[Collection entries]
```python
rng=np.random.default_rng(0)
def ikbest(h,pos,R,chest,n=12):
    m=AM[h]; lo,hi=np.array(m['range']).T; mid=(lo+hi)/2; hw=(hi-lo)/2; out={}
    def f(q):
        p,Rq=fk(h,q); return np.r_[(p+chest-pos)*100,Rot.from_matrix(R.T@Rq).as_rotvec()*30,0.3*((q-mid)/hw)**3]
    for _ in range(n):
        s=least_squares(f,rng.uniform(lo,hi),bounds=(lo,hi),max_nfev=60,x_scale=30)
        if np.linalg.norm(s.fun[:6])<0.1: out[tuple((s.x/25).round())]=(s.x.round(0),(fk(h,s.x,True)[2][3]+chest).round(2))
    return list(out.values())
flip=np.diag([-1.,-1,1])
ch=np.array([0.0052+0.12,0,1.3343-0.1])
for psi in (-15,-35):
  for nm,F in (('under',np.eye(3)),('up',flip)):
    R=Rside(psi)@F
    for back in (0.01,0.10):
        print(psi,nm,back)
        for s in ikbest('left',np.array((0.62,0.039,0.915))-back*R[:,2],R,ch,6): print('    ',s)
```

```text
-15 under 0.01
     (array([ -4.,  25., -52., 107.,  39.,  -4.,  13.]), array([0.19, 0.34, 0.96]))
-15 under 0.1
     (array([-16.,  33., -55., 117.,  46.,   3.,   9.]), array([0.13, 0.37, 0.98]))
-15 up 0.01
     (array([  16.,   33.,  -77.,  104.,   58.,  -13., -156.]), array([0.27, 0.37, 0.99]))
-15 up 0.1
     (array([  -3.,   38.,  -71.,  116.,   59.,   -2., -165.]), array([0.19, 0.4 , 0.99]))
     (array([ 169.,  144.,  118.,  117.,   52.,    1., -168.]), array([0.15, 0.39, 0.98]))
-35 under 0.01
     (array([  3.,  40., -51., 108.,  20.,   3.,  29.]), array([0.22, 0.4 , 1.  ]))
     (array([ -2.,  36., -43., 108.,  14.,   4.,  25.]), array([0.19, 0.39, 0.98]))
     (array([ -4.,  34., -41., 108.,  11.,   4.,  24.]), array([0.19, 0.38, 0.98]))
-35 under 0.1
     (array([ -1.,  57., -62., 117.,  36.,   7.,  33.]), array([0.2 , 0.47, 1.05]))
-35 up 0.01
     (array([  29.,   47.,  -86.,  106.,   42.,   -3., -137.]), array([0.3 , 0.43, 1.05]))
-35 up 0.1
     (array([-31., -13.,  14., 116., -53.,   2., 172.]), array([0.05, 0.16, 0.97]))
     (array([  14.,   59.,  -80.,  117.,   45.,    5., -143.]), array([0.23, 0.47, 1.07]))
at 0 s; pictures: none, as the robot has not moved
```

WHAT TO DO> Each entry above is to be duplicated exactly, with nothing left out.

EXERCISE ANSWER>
```python
rng=np.random.default_rng(0)
def ikbest(h,pos,R,chest,n=12):
    m=AM[h]; lo,hi=np.array(m['range']).T; mid=(lo+hi)/2; hw=(hi-lo)/2; out={}
    def f(q):
        p,Rq=fk(h,q); return np.r_[(p+chest-pos)*100,Rot.from_matrix(R.T@Rq).as_rotvec()*30,0.3*((q-mid)/hw)**3]
    for _ in range(n):
        s=least_squares(f,rng.uniform(lo,hi),bounds=(lo,hi),max_nfev=60,x_scale=30)
        if np.linalg.norm(s.fun[:6])<0.1: out[tuple((s.x/25).round())]=(s.x.round(0),(fk(h,s.x,True)[2][3]+chest).round(2))
    return list(out.values())
flip=np.diag([-1.,-1,1])
ch=np.array([0.0052+0.12,0,1.3343-0.1])
for psi in (-15,-35):
  for nm,F in (('under',np.eye(3)),('up',flip)):
    R=Rside(psi)@F
    for back in (0.01,0.10):
        print(psi,nm,back)
        for s in ikbest('left',np.array((0.62,0.039,0.915))-back*R[:,2],R,ch,6): print('    ',s)
```

```text
-15 under 0.01
     (array([ -4.,  25., -52., 107.,  39.,  -4.,  13.]), array([0.19, 0.34, 0.96]))
-15 under 0.1
     (array([-16.,  33., -55., 117.,  46.,   3.,   9.]), array([0.13, 0.37, 0.98]))
-15 up 0.01
     (array([  16.,   33.,  -77.,  104.,   58.,  -13., -156.]), array([0.27, 0.37, 0.99]))
-15 up 0.1
     (array([  -3.,   38.,  -71.,  116.,   59.,   -2., -165.]), array([0.19, 0.4 , 0.99]))
     (array([ 169.,  144.,  118.,  117.,   52.,    1., -168.]), array([0.15, 0.39, 0.98]))
-35 under 0.01
     (array([  3.,  40., -51., 108.,  20.,   3.,  29.]), array([0.22, 0.4 , 1.  ]))
     (array([ -2.,  36., -43., 108.,  14.,   4.,  25.]), array([0.19, 0.39, 0.98]))
     (array([ -4.,  34., -41., 108.,  11.,   4.,  24.]), array([0.19, 0.38, 0.98]))
-35 under 0.1
     (array([ -1.,  57., -62., 117.,  36.,   7.,  33.]), array([0.2 , 0.47, 1.05]))
-35 up 0.01
     (array([  29.,   47.,  -86.,  106.,   42.,   -3., -137.]), array([0.3 , 0.43, 1.05]))
-35 up 0.1
     (array([-31., -13.,  14., 116., -53.,   2., 172.]), array([0.05, 0.16, 0.97]))
     (array([  14.,   59.,  -80.,  117.,   45.,    5., -143.]), array([0.23, 0.47, 1.07]))
at 0 s; pictures: none, as the robot has not moved
```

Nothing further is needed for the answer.